Potential of Na3AlF6 as solid electrolyte for all-solid-state Na batteries

Abstract

Na₃AlF₆ (cryolite) has traditionally been used as an additive to molten Al₂O₃ to lower its melting temperature. In this study, we explored the potential of Na₃AlF₆ as a battery material. Since the electrochemical properties of Na₃AlF₆–Al₂O₃ melt, such as ion conductivity and transference number, are directly related to the efficiency of Al production, the ion dynamics of Na₃AlF₆ have been extensively investigated in the liquid state. We examined the ion dynamics of Na₃AlF₆ in the solid state and demonstrated its potential as a solid electrolyte in all-solid-state Na batteries. The Na⁺ conductivity of Na₃AlF₆ was enhanced by forming a Na₃AlF₆–Na₂SiF₆ solid solution, achieving a maximum conductivity of 7.1 × 10⁻⁶ S cm⁻¹ at 30 °C. The conductivity improvement was attributed to Na⁺ vacancies, presumably introduced as charge compensation for the substitution of Al³⁺ with Si⁴⁺. Molecular dynamics simulation results indicated that the dominant conductive ion in Na₃AlF₆–Na₂SiF₆ was Na⁺, and long-range hopping of F⁻ was still minor even in the presence of F⁻ vacancies. The oxidation stability of Na₃AlF₆ was excellent, without decomposition even up to 5 V vs. Na⁺/Na. In contrast, Na₃AlF₆–Na₂SiF₆ underwent reductive decomposition below 1 V vs.

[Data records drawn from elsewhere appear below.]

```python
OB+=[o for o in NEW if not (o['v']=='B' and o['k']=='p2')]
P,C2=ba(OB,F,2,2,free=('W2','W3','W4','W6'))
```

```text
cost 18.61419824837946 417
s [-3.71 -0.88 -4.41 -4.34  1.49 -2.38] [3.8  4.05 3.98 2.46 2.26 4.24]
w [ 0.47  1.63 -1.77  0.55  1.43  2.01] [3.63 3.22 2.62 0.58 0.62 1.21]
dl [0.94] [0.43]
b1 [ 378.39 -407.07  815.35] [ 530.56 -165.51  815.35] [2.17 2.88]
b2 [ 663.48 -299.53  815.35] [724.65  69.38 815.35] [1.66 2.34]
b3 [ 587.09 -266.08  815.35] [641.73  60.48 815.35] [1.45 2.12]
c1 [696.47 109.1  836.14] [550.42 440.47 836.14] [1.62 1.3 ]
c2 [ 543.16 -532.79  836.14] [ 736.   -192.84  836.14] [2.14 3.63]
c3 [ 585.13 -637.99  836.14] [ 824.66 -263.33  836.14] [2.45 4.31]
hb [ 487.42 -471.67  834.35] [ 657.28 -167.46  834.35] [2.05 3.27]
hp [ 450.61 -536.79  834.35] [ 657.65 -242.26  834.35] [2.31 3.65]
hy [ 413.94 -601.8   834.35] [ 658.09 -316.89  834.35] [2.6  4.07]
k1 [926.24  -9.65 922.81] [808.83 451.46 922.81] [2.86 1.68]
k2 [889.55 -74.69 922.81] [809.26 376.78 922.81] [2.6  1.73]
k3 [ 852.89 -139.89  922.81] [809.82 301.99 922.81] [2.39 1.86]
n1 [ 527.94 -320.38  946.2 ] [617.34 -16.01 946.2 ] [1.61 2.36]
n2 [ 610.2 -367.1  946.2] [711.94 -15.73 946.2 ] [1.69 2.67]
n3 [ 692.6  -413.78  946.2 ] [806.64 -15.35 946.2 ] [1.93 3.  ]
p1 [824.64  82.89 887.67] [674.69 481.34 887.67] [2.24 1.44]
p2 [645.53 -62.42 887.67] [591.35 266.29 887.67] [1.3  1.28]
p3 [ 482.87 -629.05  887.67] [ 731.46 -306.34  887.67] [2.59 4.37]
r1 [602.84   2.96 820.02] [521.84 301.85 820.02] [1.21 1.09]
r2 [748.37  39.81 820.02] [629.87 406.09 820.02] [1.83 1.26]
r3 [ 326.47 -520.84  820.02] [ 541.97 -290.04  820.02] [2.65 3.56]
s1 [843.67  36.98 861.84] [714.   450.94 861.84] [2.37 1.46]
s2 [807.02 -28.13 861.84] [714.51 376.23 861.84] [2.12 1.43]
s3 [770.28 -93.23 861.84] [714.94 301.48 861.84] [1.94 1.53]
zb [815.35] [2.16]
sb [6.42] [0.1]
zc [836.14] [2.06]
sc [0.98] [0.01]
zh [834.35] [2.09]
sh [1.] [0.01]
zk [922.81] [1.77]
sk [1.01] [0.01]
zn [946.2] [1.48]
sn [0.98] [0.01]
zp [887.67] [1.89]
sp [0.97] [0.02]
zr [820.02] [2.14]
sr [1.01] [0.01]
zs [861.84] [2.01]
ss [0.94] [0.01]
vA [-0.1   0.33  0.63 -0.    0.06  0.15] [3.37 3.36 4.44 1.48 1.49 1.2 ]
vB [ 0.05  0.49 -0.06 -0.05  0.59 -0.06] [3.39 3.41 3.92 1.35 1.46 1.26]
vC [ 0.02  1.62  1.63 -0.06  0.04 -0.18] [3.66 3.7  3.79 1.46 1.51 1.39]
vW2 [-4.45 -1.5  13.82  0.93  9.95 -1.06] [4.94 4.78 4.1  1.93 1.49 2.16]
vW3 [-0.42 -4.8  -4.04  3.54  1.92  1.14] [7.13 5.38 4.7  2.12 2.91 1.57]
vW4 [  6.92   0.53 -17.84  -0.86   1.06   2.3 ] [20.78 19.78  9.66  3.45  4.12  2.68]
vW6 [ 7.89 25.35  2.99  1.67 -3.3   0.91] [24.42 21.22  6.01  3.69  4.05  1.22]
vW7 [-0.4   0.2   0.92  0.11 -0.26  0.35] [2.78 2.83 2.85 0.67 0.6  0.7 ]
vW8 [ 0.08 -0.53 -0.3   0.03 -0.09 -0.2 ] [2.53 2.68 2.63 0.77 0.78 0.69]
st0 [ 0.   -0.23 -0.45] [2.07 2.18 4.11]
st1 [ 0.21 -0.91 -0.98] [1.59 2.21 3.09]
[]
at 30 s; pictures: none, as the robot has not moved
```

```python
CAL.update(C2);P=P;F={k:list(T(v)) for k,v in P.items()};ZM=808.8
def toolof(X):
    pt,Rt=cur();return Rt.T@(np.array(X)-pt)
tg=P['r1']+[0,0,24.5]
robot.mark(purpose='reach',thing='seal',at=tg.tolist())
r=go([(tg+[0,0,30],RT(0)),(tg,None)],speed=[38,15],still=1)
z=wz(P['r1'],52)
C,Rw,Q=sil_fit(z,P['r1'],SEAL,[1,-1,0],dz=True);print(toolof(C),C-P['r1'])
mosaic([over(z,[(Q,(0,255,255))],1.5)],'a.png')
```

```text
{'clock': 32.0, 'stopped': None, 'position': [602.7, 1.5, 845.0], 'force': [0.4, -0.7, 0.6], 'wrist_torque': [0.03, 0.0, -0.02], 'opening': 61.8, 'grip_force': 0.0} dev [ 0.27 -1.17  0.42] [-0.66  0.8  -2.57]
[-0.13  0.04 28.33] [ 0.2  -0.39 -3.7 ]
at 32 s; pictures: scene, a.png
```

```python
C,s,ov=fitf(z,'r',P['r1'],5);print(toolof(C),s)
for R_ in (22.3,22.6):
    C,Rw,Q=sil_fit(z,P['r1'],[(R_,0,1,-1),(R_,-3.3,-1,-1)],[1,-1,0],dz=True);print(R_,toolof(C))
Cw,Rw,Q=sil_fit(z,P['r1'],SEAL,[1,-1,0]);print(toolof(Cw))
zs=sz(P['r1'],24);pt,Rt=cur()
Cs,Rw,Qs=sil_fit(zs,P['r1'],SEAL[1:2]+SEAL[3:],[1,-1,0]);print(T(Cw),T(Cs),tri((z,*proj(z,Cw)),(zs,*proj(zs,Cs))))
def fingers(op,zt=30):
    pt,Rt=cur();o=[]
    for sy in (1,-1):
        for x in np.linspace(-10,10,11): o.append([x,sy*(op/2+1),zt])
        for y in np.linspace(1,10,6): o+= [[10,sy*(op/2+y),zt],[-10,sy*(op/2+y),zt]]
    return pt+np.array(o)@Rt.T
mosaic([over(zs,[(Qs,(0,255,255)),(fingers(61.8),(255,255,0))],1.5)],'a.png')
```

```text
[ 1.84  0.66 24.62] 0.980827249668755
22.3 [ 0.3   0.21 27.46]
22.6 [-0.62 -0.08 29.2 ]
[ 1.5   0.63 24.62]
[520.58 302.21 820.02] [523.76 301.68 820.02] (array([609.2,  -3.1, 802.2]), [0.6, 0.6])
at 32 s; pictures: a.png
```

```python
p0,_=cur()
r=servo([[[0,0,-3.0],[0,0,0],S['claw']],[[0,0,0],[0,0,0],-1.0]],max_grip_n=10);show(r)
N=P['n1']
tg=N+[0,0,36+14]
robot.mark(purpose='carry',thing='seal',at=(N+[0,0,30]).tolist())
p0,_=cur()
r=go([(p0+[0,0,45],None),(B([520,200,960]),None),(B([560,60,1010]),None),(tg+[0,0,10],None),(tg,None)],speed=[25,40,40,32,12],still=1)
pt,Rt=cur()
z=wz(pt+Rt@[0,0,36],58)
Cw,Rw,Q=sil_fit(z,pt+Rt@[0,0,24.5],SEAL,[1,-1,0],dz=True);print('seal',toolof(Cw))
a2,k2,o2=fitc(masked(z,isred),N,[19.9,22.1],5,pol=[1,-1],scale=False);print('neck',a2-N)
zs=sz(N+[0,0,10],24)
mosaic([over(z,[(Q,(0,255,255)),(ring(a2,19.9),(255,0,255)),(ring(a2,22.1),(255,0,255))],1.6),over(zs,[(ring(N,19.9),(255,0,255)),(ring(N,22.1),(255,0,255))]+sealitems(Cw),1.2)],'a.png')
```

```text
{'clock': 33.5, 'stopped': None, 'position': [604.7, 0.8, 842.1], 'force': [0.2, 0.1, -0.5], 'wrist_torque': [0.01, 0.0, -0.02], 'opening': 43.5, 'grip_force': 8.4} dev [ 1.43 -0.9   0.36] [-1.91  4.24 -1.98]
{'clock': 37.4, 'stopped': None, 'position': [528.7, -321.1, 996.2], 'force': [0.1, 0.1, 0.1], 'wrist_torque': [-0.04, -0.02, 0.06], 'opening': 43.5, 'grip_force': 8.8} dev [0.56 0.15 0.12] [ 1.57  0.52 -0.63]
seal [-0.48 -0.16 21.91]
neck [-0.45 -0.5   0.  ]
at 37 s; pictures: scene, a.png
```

Na⁺/Na. The charge–discharge cycle of the all-solid-state Na/NaCrO₂ battery was confirmed; however, the cycle was unstable. A Na-rich layer formed at the interphase after polarisation at 0.5 V, which partially explained the poor cycling performance. Owing to the Na⁺ conductivity and excellent high voltage tolerance, Na₃AlF₆-based materials can be utilized as coating materials for high voltage cathodes in Na batteries.